Reviewed by Andrew Fuhrmann
THEATRE
Selling Kabul ★★★
by Sylvia Khoury, Red Stitch, until May 21
Sylvia Khoury’s Selling Kabul takes place in 2013, but it depicts so urgently the perils faced by Afghans who assisted occupying forces during the 2001-2021 war, you may initially think it was set on the eve of the chaotic withdrawal of US-led troops from Kabul in 2021.
Cooped up in the apartment of his sister Afiya (Nicole Nabout), Taroon (Khrisraw Jones-Shukoor) is in hiding from Taliban thugs. His life is in imminent danger. Having accompanied US troops as translator and guide, his name is on a hit list, and, without internet access, he can’t discover whether his promised US protection visa has been granted.
Taroon is desperate to escape his hiding-place for another reason. His wife has just given birth to their first child, and he plans to dress in a burqa (or chadaree) to visit them in hospital without being caught, before the three of them are spirited abroad to safety.
As they await the arrival of Afiya’s husband Jawid (Farhad Zaiwala) – whose business dealings with the Taliban buy him some tentative protection – chatterbox neighbour Leyla (Claudia Greenstone) appears … and is later drawn helplessly into lethal intrigue as tension escalates, violence erupts, and Taroon is forced to flee Afghanistan that very night.
Claustrophobic tedium and anxiety baseline a thriller-like plot which rises to an anguished pitch of heightened emotion. The characters face unenviable, life-or-death decisions, and there are often no good choices.
Nabout’s Afiya is a fiercely protective but self-abnegating presence: her entire being consumed to a fault by helping those she loves to survive. She is also educated – the best English-speaker in the family – though as she remarks bitterly, it doesn’t bring freedom, remaining little more than “party trick” for American soldiers.
Taroon, for his part, grows to question both his motives for, and the price of, helping the occupation, with Jones-Shukoor channelling an almost comically caged vitality as tragedy and horror accumulate.

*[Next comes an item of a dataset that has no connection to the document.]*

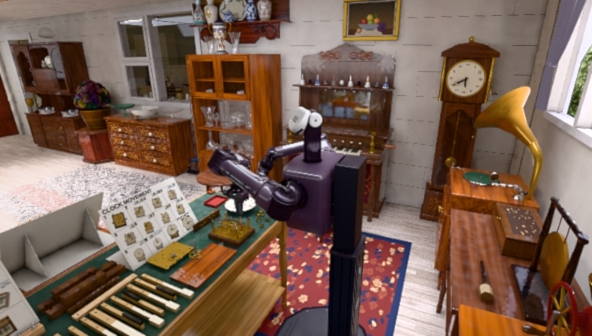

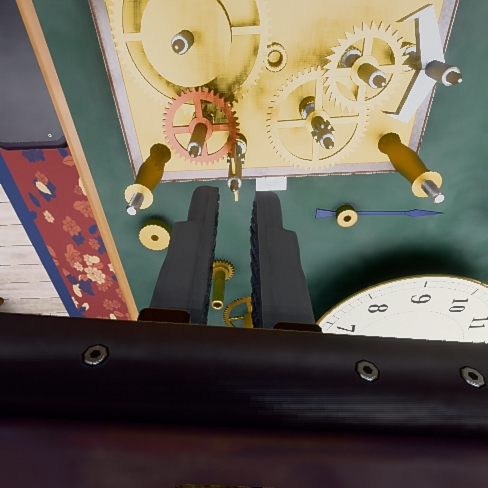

Opposite him, Zaiwala’s wonderfully modest, subtle, and introspective Jawid lends the interrogation of courage and cowardice a grave moral complexity.
Whether this is an accurate portrayal of life in occupied Kabul – and there are melodramatic flourishes (not to mention Australian accents) which strain to convey it realistically – seems less important than that the attempt to imagine it exists.

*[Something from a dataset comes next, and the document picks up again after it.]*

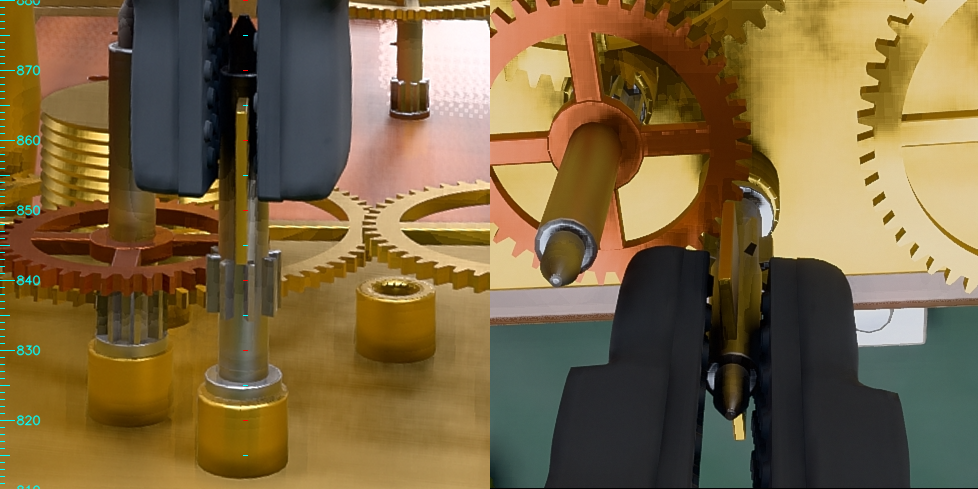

Aside from alleged war crimes committed by Australian troops, we get scant news about Afghanistan, and this play might inspire you to discover how dire the situation is for ordinary people under Taliban rule.
Afiya would not be educated in Kabul today. She would not be allowed to work. The UN estimates two thirds of the population requires humanitarian assistance, and it has threatened to pull out of the country next month if the Taliban edict banning aid organisations from employing local women isn’t lifted.
Are we complicit in all this? What can we do? At the very least, we have a responsibility not to look away, to insist that Australia meets its international obligations to those – like some of the characters in this play – forced to flee their homelands as refugees.